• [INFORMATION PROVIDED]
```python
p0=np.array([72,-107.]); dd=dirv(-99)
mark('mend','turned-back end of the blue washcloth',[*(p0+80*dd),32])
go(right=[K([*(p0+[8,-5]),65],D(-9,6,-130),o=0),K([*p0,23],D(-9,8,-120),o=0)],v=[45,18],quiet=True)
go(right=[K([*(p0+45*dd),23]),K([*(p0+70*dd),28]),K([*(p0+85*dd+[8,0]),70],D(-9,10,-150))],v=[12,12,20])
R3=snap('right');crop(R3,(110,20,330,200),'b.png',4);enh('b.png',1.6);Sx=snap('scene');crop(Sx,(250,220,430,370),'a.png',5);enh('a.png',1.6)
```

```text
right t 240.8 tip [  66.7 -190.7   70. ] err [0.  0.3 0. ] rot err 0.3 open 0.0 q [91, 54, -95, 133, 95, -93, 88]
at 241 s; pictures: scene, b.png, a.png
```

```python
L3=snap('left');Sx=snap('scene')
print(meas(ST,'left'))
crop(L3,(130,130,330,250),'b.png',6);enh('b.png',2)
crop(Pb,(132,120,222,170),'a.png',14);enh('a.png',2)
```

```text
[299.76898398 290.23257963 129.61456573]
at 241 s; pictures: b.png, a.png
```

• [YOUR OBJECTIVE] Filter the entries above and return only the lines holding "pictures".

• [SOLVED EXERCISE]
at 241 s; pictures: scene, b.png, a.png
at 241 s; pictures: b.png, a.png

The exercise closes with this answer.